Aktuelle Neurologie 2005; 32 - P614
DOI: 10.1055/s-2005-919645

Erhöhte Schwesterchromatid-Austauschrate in nicht-neuronalen Zellen von Patienten mit sporadischer ALS

J Prudlo 1, T Meyer 1, A.C Ludolph 1, J König 1, K Roemer 1, S Reichardt 1, K Zang 1, Y Mehraein 1
  • 1Homburg/Saar, Berlin, Ulm

Fragestellung: Die Ätiologie der sporadischen Amyotrophen Lateralsklerose (SALS) ist nahezu unbekannt. Ausgehend von der Beobachtung einer erhöhten Prävalenz konstitutioneller chromosomaler Struktur-Aberrationen mit Beteiligung variabler Loci bei SALS [Meyer T et al. 2003] geht die folgende Untersuchung der Frage nach, ob es Hinweise auf eine chromosomale Instabilität bei der SALS gibt.

Methoden: 48 SALS-Patienten und 19 Kontrollen wurden auf spontane Schwesterchromatidaustausche (SCE), Chromosomenbrüche (CB) und mitotische Aktivität in peripheren Blutlymphozyten untersucht. SCE sind reziproke DNA-Austausche zwischen Schwesterchromatiden eines sich replizierenden Chromosoms. Erhöhte SCE- (>8/Zelle) und CB-Raten (>0,1) können als unspezifische Marker ein erhöhtes Ausmaß an DNA-Schädigung, aber auch eine gestörte DNA-Reparatur anzeigen. Für die SCE-Analyse wurden pro Fall 20 Metaphasezellen nach Bromdesoxyuridin (BrdU)-Zusatz ausgewertet, für die CB-Analyse 50–100 Metaphasezellen. Die mitotische Aktivität wurde indirekt durch die Teilungsrate (1. Mitose/2.Mitose) nach BrdU-Exposition ermittelt.

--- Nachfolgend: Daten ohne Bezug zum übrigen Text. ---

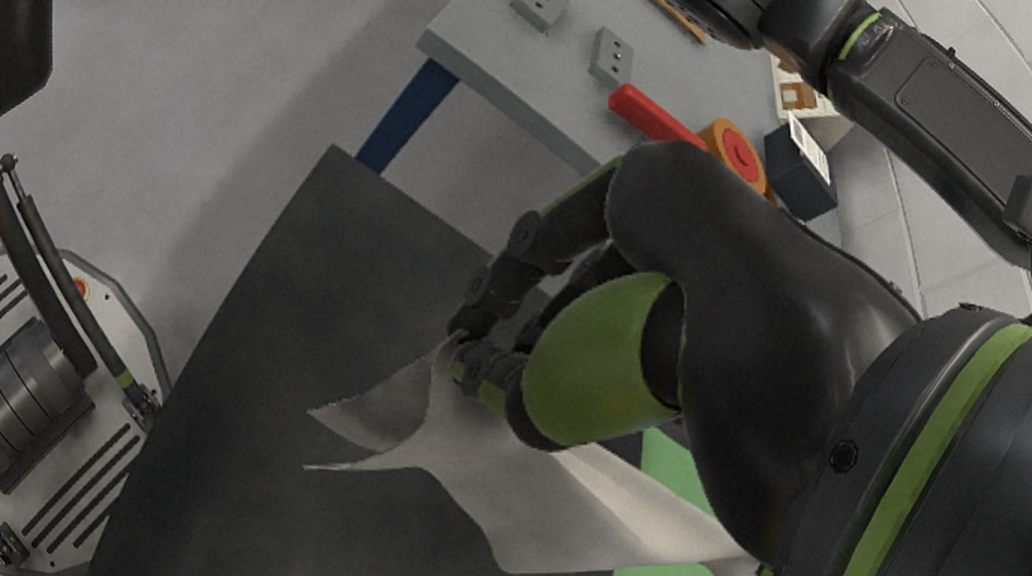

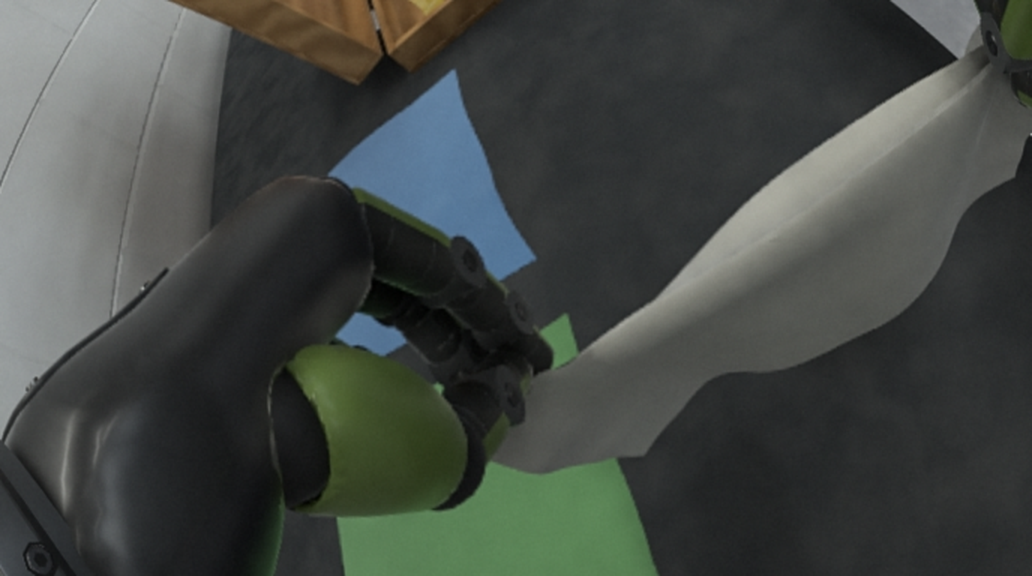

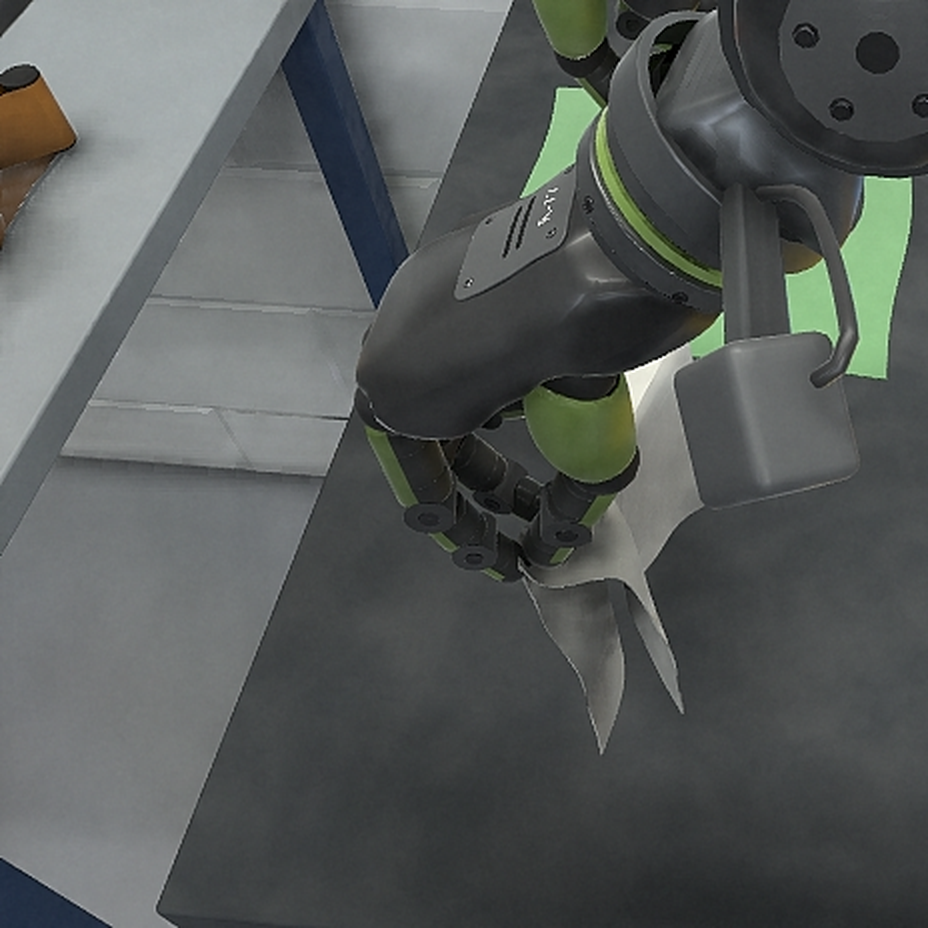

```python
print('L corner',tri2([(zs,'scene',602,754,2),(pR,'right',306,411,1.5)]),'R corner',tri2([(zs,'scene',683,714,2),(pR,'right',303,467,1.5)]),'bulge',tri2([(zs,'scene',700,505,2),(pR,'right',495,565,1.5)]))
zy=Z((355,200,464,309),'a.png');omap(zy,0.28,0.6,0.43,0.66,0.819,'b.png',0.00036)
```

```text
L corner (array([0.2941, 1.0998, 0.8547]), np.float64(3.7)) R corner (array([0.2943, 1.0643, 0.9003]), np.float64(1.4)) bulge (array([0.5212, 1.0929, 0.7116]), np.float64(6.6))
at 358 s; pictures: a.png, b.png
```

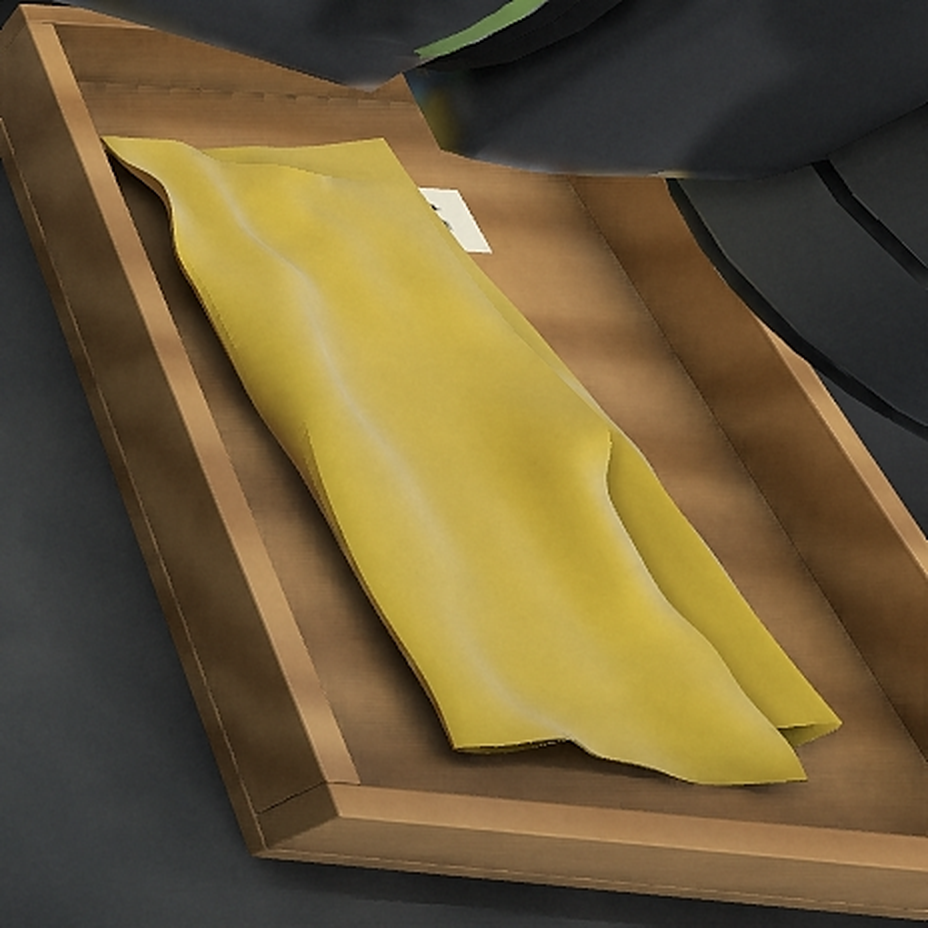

Ergebnisse: Die durchschnittliche SCE-Rate/Metaphase betrug in der SALS-Gruppe 15,52 (SD 10,80), in der Kontrollgruppe 7,66 (SD 1,84), p=0,000002. 19% der SALS-Patienten hatten keine erhöhten SCE-Werte (<8 SCE/Zelle), 81% hatten erhöhte Werte (>8 SCE/Zelle) und 21% hatten sehr stark erhöhte Werte (20–55,3 SCE/Zelle). Chromosomale Einzel- und Doppelstrangbrüche (CB) waren im SALS-Kollektiv 3,5 fach häufiger (p=0,001). 40% der SALS-Patienten hatten CB-Raten >0,1. Erhöhte SCE- und CB-Raten korrelierten signifikant (Spearmans r=0,71; p<0,0001). Es fand sich eine im SALS-Kollektiv signifikant reduzierte mitotische Aktivität (M1/M2-ratio 12,94 vs. 1,34; p=0,0004).

Schlussfolgerung: SCE-Raten und nicht-konstitutionelle Chromosomen-brüchigkeitsraten sind in peripheren Blutlymphozyten bei einer Mehrzahl von SALS-Patienten im Vergleich zu einem gesunden Kontrollkollektiv erhöht. Zusammen mit der Beobachtung einer erhöhten Rate konstitutioneller chromosomaler Strukturaberrationen unterstützen diese Daten die Hypothese einer möglichen Beteiligung einer genetischen Instabilität am Pathomechanismus der SALS.